Historic church in Oklahoma, United States

St. Paul's Cathedral is an historic church building located in Oklahoma City, Oklahoma, United States. It is the seat of the Episcopal Diocese of Oklahoma and it has been listed on the National Register of Historic Places since 1977. The cathedral reported 1,104 members in 2015 and 1,015 members in 2023; no membership statistics were reported in 2024 parochial reports. Plate and pledge income for the congregation in 2024 was $1,149,379 with average Sunday attendance (ASA) of 251. This was a relative increase from ASA of 347 reported in 2017.

==History==
St. Paul's began as a mission in 1891. The congregation met in several locations including the federal courthouse. The first frame building for the congregation was built in 1893 and the mission was raised to parish status on May 14, 1902. The cornerstone for the present church was laid in 1903 and the first service in the building was held on March 13, 1904. The parish house was opened the same year. The Diocese of Oklahoma elected in January 1909 to make St. Paul's its Cathedral. The educational building was built in 1949.
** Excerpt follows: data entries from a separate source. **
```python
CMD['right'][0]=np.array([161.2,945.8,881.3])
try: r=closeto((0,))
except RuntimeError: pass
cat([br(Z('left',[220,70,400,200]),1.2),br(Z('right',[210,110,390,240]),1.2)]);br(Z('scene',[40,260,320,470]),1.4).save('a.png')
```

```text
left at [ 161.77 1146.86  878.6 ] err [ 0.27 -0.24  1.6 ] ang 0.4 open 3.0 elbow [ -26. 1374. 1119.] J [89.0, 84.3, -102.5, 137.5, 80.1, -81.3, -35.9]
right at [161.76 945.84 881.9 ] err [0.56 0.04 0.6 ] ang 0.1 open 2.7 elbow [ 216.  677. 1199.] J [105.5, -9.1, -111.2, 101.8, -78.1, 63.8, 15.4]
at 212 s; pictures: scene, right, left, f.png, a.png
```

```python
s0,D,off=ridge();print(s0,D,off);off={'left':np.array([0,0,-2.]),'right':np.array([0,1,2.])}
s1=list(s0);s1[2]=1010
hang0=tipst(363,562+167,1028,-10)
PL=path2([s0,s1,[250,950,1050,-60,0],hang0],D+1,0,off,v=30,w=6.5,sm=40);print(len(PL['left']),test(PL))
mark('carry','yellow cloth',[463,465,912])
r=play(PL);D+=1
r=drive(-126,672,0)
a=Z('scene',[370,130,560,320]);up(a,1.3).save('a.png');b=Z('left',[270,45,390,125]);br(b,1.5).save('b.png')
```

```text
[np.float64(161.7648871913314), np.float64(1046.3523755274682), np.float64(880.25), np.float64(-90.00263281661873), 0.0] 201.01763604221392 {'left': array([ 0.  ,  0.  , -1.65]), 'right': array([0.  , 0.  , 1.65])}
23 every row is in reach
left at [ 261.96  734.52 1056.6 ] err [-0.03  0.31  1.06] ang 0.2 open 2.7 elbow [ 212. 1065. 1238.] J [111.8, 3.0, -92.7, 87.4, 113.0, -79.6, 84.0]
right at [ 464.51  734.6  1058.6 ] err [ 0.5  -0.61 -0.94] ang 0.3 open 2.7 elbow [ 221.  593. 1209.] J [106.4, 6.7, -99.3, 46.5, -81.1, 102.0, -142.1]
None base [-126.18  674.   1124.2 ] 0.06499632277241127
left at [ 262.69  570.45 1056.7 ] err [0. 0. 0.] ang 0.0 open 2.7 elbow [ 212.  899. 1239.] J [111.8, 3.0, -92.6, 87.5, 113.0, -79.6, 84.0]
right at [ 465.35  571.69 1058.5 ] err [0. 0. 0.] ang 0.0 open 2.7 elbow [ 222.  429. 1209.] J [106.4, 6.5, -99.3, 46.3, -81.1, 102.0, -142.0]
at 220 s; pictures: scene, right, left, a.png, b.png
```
St. Paul's Cathedral was extensively damaged when a bomb exploded at the nearby Alfred P. Murrah Federal Building on April 19, 1995. The Celtic Cross on top of the church was shattered. The roof was lifted and the walls were splayed outward. The cathedral was closed for two years while it was rebuilt. Additional property was purchased and a new facility to house offices and the parish's outreach programs was built. The total price for the renovations and expansion totaled $7.5 million.

==Architecture==
Arthur J. Williams designed the church in the Norman Gothic style. The exterior features a Norman style tower. The interior has two Tiffany windows behind the altar. Stained glass windows on the Gospel side of the Church depict the Evangels: St. John, St. Paul and St. Luke. The windows on the Epistle side depict events from the life of Christ including the Nativity, Crucifixion and Resurrection. The altar, pulpit and the baptismal font are carved from Carrara marble.